Ramai Tagar Blokir Kominfo, Ini Pro dan Kontra Aturan PSE
Kebijakan pendaftaran bagi Penyelenggara Sistem Elektronik atau PSE menuai pro dan kontra. Kalangan yang tidak setuju dengan aturan ini mengkritik pemerintah lewat tagar "blokir Kominfo" di media sosial dan membuat petisi di Change.org.
Protes ini muncul setelah Kementerian Komunikasi dan Informatika (Kemenkominfo) memblokir beberapa PSE yang beroperasi di Tanah Air. Masyarakat merasa dirugikan dengan diblokirnya PayPal hingga game online seperti Steam.

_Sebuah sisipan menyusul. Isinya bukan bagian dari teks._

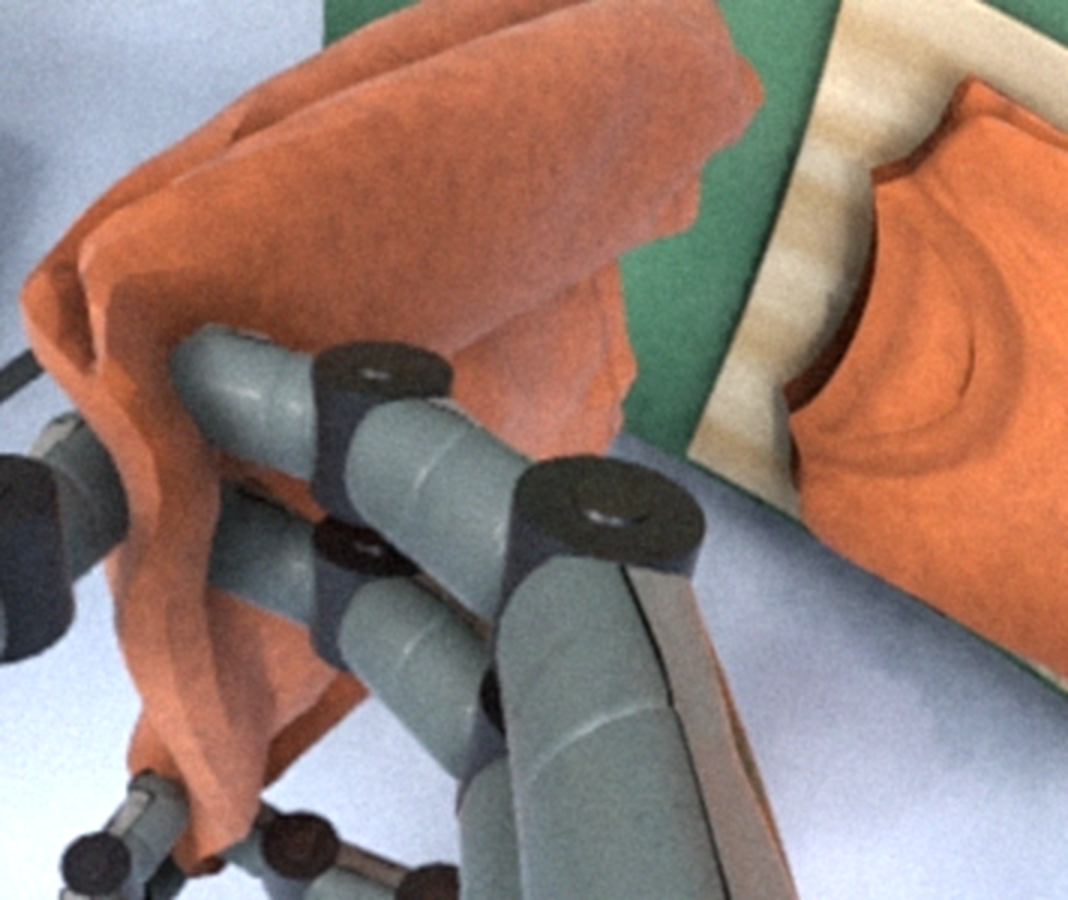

“Saya sebagai pekerja seni sangat dirugikan. Saya hanya full time artist, komisi Saya mengalir di PayPal. Tubuh Saya lemas,” kata akun @ealahkarepmu.
LBH Jakarta menyatakan pemblokiran situs Steam, Epic Games hingga PayPal tindakan sewenang-wenang, melawan hukum, dan menyebabkan kerugian masyarakat.

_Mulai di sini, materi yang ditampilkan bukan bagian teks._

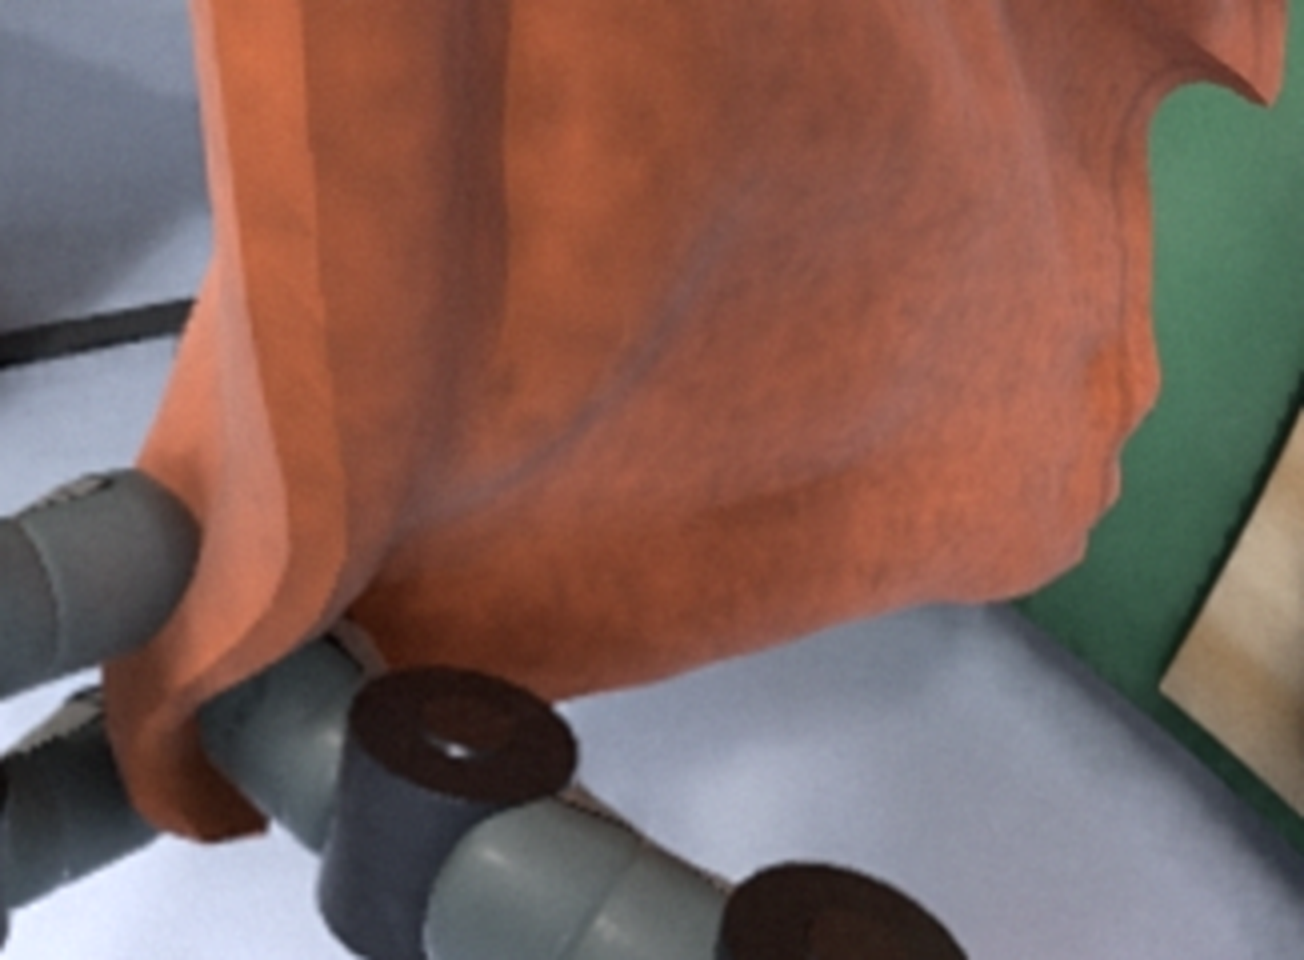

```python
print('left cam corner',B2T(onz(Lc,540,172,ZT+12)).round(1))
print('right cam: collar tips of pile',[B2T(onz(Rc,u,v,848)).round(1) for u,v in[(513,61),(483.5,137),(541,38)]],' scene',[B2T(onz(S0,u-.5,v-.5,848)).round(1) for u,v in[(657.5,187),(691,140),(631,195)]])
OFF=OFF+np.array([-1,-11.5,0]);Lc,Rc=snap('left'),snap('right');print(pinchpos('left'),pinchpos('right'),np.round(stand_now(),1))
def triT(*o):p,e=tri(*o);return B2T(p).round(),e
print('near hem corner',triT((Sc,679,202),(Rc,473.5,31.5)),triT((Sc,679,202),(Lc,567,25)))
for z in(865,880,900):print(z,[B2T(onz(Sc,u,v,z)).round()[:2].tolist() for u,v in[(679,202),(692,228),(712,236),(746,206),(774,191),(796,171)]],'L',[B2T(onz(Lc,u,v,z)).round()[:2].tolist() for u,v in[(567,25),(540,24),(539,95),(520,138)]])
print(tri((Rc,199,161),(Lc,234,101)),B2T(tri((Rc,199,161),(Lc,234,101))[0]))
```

Pemblokiran dilakukan dengan dalih aplikasi dan situs tidak terdaftar dalam Penyelenggara Sistem Elektronik (PSE) Lingkup Privat berdasarkan Peraturan Menteri Komunikasi dan Informatika Nomor 5 Tahun 2020.
"Pemerintah suka memakai jargon seolah-olah mendukung ekonomi kreatif dan ingin meningkatkan literasi digital tapi malah bertindak sebaliknya," kata pengacara publik LBH Jakarta, Shaleh Al Ghifari.
Kritikan juga datang dari lembaga SAFEnet. Lembaga ini menyatakan banyak pasal yang membuat hak atas privasi dan kebebasan berekspresi terancam dan dengan platform digital mendaftar, berarti sudah mempertaruhkan data penggunanya.
Tiga poin yang dijelaskan SAFEnet terkait pasal tersebut, yaitu:
1. Konten pengguna sewaktu-waktu bisa dihapus kalau dianggap meresahkan dan mengganggu ketertiban umum
2. Sistem dan data pengguna dikasih akses ke kementerian dan aparat penegak hukum
3. Komunikasi privat dibuka oleh aparat penegak hukum
Dukungan Terhadap Aturan PSE
Pakar keamanan siber dari Vaksincom, Alfons A Tanujaya menilai kebijakan terkait PSE merupakan langkah awal dalam penegakan kedaulatan digital Indonesia.
Dia menyebutkan banyak instansi yang berkepentingan dengan pendaftaran PSE ini. "Seperti OJK dan BI yang akan sangat dibantu dalam mengelola aplikasi finansial, pinjol dan dompet digital asing yang menjalankan aktivitasnya di Indonesia tanpa izin," kata Alfons dalam keterangan pers, Senin.
Terkait dengan maraknya kritikan, Alfons berpendapat penting bagi pemerintah untuk tidak terlalu kaku, dan harus bisa "bermain cantik".
"Karena PSE asing yang dibiarkan ini sudah memiliki banyak pengguna yang tentunya akan langsung marah dan protes karena comfort zone-nya terganggu," kata Alfons.
Dia juga menyarankan Kominfo membenahi sistem dan organisasinya dengan profesionalisme, transparansi dan pembenahan sistem internal. "Sehingga mampu memberikan layanan yang baik dan tidak mempersulit PSE yang mendaftar atau malah memanfaatkan pendaftaran PSE ini sebagai sarana KKN baru," ujar dia.
Ia juga memberikan contoh Uni Eropa melalui General Data Protection Regulation (EU GDPR) yang profesional. Peraturan organisasi ini pun disegani oleh PSE dan menjadi panutan banyak negara di dunia.
Alfons menyetujui langkah pemblokiran bila PSE tidak berminat mengikuti aturan main. "PSE Indonesia, seperti Gojek, jika ingin berusaha di negara lain, jelas-jelas harus mengikuti aturan di negara yang bersangkutan," kata Alfons.
Dia mengatakan pemerintah sudah memberikan kelonggaran kepada dengan membuka blokir PayPal sehingga pengguna bisa menarik dananya yang tertahan karena tidak bisa mengakses layanan. "Namun, jika Paypal memutuskan tidak ingin mendaftar PSE, masyarakat masih bisa mencari alternatif lain," kata dia.